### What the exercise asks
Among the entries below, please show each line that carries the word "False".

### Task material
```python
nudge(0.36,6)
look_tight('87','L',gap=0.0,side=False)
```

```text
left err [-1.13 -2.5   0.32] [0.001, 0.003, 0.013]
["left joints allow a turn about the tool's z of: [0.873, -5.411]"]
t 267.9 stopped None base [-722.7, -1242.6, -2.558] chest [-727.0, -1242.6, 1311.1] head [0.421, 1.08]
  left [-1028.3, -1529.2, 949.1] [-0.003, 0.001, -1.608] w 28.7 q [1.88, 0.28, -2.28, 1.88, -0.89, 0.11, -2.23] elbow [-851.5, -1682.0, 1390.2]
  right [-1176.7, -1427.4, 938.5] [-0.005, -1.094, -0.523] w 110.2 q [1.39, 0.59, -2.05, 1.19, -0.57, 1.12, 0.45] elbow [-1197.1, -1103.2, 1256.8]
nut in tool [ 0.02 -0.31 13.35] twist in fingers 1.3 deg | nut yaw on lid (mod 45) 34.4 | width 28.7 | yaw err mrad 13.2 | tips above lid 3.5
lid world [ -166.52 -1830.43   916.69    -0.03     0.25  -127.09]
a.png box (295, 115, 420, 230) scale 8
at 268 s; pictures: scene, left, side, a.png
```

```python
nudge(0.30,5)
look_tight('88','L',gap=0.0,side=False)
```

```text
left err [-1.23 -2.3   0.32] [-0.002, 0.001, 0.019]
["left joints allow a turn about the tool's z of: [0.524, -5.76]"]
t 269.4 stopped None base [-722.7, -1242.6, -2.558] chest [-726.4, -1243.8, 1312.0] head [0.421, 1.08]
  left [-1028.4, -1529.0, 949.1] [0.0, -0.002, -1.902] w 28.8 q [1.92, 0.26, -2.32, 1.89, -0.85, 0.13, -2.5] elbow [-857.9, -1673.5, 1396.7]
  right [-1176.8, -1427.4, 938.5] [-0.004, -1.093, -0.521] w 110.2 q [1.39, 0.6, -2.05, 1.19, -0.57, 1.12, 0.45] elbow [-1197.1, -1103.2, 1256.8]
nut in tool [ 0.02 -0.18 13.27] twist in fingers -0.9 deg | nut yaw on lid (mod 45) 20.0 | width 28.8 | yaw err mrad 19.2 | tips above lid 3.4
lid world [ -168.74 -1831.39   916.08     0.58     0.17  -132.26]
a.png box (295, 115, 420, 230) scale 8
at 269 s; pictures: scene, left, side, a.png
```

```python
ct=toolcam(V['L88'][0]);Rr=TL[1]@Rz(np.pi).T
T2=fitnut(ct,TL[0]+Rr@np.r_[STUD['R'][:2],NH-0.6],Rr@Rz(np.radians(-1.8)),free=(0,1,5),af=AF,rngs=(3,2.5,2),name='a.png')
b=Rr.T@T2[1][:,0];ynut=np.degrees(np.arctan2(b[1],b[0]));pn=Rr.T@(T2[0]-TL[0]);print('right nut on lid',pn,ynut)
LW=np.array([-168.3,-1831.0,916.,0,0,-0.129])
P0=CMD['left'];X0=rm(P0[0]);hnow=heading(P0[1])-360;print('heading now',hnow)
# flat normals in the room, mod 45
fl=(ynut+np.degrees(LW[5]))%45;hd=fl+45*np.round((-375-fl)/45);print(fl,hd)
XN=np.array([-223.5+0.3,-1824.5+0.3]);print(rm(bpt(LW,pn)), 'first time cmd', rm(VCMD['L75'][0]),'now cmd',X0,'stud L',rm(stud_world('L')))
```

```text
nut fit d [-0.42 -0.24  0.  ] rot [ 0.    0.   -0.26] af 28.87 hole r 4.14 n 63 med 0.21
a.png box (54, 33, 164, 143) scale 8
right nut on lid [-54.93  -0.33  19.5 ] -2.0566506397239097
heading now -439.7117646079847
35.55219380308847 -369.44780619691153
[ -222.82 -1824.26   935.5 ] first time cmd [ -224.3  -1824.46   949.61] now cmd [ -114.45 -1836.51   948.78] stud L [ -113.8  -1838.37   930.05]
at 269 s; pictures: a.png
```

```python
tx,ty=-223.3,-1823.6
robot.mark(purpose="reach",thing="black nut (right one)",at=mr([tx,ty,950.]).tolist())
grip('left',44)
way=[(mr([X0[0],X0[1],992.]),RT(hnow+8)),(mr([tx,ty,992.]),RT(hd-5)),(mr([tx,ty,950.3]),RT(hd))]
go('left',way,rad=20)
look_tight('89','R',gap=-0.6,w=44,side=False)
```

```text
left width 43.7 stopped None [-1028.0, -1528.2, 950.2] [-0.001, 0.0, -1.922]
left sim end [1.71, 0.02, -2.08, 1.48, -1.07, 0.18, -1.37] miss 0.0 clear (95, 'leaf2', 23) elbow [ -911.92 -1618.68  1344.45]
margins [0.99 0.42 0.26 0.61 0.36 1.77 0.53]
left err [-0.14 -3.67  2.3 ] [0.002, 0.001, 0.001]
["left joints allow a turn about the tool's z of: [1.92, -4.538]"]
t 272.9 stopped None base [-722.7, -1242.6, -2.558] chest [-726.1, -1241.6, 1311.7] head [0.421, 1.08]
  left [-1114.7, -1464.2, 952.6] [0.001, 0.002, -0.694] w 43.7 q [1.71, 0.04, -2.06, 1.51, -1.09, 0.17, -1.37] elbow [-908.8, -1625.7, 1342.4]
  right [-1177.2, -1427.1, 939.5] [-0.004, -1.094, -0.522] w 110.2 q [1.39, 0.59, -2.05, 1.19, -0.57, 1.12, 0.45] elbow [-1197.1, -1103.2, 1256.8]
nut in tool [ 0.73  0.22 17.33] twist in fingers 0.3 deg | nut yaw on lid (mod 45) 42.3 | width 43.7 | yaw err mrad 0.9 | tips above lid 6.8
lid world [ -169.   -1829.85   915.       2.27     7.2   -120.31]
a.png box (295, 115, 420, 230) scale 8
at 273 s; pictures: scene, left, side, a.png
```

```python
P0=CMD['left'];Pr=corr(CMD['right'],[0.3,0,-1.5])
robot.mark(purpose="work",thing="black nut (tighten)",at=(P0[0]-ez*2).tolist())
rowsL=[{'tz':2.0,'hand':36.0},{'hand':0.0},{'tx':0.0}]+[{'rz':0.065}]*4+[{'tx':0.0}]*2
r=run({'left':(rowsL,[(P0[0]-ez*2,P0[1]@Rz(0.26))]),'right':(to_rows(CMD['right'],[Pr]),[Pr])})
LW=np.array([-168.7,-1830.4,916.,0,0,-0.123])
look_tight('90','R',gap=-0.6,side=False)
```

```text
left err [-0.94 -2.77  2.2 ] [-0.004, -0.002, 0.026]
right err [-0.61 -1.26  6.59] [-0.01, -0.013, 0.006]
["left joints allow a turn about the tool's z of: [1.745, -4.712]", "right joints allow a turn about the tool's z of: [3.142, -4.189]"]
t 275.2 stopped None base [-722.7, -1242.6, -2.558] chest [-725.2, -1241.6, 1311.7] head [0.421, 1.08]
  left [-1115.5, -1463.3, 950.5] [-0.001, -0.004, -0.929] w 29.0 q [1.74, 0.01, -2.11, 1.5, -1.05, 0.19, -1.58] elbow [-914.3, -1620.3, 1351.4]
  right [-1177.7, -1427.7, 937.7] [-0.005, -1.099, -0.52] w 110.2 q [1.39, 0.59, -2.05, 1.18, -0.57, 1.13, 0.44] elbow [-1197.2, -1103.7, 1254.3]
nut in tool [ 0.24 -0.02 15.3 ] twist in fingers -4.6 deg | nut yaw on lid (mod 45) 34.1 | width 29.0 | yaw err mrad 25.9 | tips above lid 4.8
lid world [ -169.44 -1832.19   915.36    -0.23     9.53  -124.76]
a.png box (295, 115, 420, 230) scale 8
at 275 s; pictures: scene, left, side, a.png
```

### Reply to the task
look_tight('87','L',gap=0.0,side=False)
look_tight('88','L',gap=0.0,side=False)
look_tight('89','R',gap=-0.6,w=44,side=False)
look_tight('90','R',gap=-0.6,side=False)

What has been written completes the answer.